2020年の「顔」となったメガヒット作『愛の不時着』に学ぶ、 韓国ドラマのプロダクト・プレイスメント最前線

あの作品の“モノ”を徹底リサーチ #04

2020年、ストリーミングサービスを通じて、間違いなく「日本で最も多くの人に視聴されたテレビシリーズ」となった『愛の不時着』。「え? 今さら『愛の不時着』?」という声も聞こえてきそうだが、作品の中に登場する“モノ”、とりわけプロダクト・プレイスメント(企業とのタイアップで作中に商品を登場させること)に着目した本連載でこのメガヒット・ドラマを取り上げないわけにはいかない。というのも、長年ハリウッド映画が牽引、及び洗練化させてきたプロダクト・プレイスメントの手法を、現在最も先鋭的に取り入れているのが他でもない韓国ドラマだからだ。記事がこのタイミングになったのは、2020年を代表する作品として1年の最後に取り上げたかったということ。あと、正直に告白すると、韓国ドラマのフォーマット(1話約80分、全15〜20エピソード、途中でやたらと回想シーンが出てくること、各エピソードのオープニングのリプライズとエンディングの予告、そもそも1シーズンがめちゃくちゃ長い、など)に自分が生理的にあまり慣れていなくて、最終エピソードまで到達するのにやたらと時間がかかってしまったからだ。

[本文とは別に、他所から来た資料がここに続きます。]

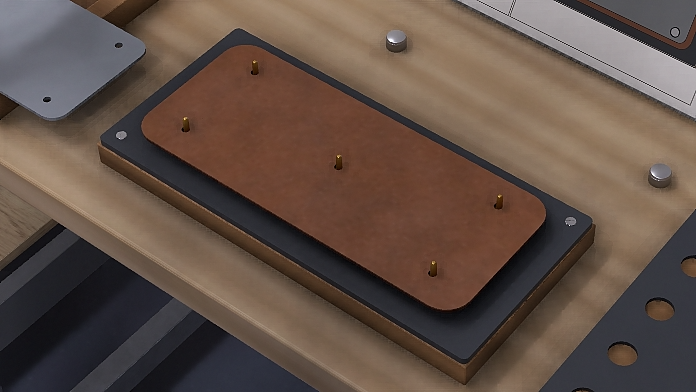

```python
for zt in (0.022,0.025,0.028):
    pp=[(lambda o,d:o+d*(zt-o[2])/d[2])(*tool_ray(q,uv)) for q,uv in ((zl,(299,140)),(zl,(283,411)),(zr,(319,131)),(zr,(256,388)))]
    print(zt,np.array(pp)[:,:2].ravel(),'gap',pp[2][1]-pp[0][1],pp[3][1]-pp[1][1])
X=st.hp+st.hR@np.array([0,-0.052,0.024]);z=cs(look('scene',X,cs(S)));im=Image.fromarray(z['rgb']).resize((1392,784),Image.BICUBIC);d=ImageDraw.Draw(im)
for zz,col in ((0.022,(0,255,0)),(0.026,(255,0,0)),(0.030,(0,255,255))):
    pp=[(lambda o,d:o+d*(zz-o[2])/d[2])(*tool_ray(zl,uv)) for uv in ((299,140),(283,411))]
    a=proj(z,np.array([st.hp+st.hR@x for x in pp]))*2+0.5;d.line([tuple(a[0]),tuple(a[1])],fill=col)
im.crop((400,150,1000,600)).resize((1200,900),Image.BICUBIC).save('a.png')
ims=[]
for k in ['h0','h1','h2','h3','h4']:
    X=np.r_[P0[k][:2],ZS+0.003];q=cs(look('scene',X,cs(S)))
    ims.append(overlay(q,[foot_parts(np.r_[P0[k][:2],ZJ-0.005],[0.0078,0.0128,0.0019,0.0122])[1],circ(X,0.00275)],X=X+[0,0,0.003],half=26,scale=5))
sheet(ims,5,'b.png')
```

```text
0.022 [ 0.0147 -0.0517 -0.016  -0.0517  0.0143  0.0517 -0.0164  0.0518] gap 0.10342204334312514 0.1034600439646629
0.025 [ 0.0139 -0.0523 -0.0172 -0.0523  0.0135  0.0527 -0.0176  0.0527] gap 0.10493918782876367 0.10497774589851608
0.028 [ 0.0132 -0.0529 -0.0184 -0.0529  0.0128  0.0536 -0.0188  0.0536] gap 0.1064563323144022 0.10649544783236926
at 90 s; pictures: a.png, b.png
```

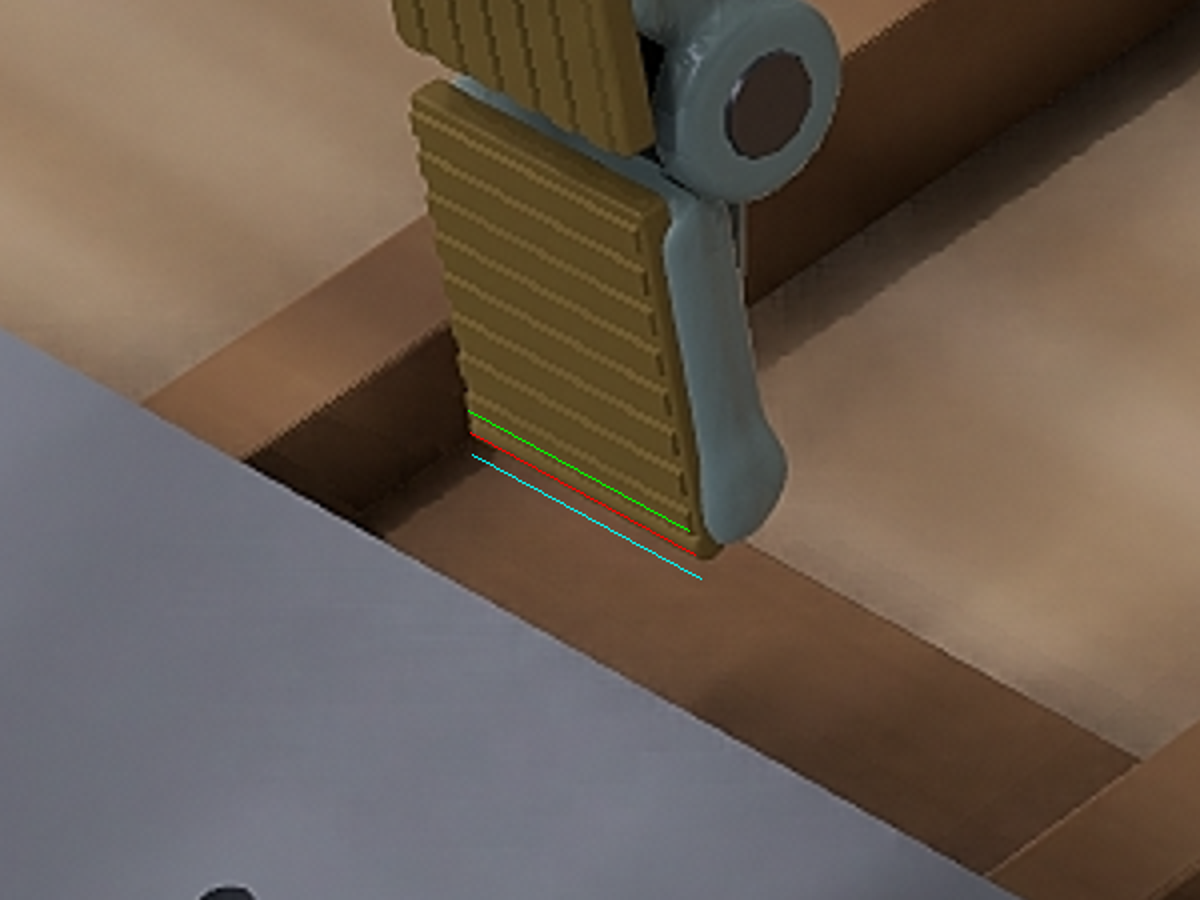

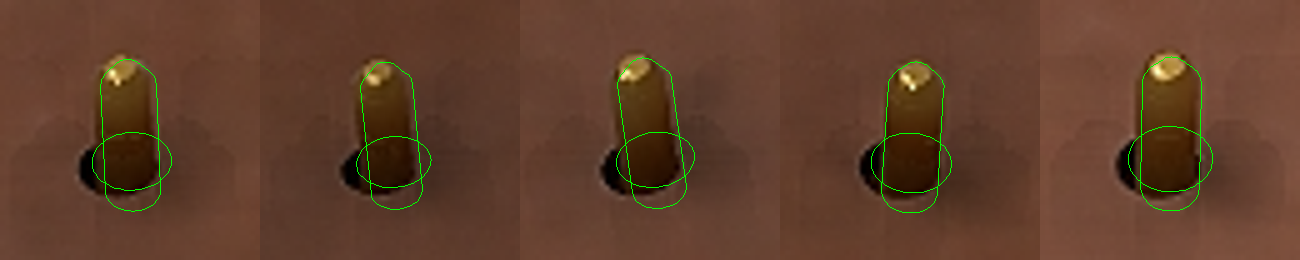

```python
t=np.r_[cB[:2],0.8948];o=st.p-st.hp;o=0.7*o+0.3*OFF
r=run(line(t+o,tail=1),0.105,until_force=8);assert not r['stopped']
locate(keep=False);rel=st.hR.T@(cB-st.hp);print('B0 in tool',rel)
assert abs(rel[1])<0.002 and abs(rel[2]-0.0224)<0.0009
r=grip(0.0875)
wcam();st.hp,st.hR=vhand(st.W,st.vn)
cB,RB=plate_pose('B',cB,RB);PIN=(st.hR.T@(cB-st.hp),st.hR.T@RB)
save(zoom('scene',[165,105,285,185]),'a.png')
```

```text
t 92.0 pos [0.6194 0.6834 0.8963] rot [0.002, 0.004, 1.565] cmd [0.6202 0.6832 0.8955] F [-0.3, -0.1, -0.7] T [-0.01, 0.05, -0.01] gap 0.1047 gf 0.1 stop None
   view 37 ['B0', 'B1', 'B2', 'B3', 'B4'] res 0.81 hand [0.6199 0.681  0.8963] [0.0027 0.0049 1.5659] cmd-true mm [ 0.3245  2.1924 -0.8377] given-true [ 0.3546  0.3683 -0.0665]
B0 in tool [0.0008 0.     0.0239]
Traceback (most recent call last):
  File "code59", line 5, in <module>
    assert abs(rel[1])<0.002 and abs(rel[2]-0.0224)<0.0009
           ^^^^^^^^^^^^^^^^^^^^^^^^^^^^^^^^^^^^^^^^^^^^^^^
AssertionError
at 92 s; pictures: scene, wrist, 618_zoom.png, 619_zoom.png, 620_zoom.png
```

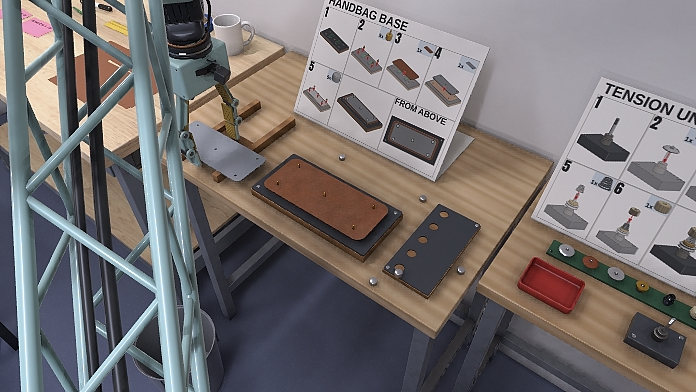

実際、韓国ドラマはアメリカのテレビシリーズとも、日本の民放のテレビドラマとも異なる、かなり独自の文体を持っている(それはK-POPの世界的ブームと比べて、韓国ドラマのヒットがアジア地区に限定されている一つの理由でもあるだろう)。その文体の基礎となっているのは、韓国のテレビで中間広告(番組の合間に流れる広告)が禁じられていることだ。日本のテレビドラマ同様、アメリカのテレビシリーズでもネットワーク局製作の作品は、CM前にはあからさまなクリフハンガー(次の展開に短期的な期待を持たせるストーリーテリングの手法)が用いられ、約15分を単位にシチュエーションが大きく展開していく作品が少なくないが、番組の最初と最後にしかCMを入れることが許されていない韓国ドラマは作品のリズムそのものが違う。そして、中間広告に頼らずに潤沢な製作費を確保するために、プロダクト・プレイスメントに熱心に取り組まざるを得ないという事情がある。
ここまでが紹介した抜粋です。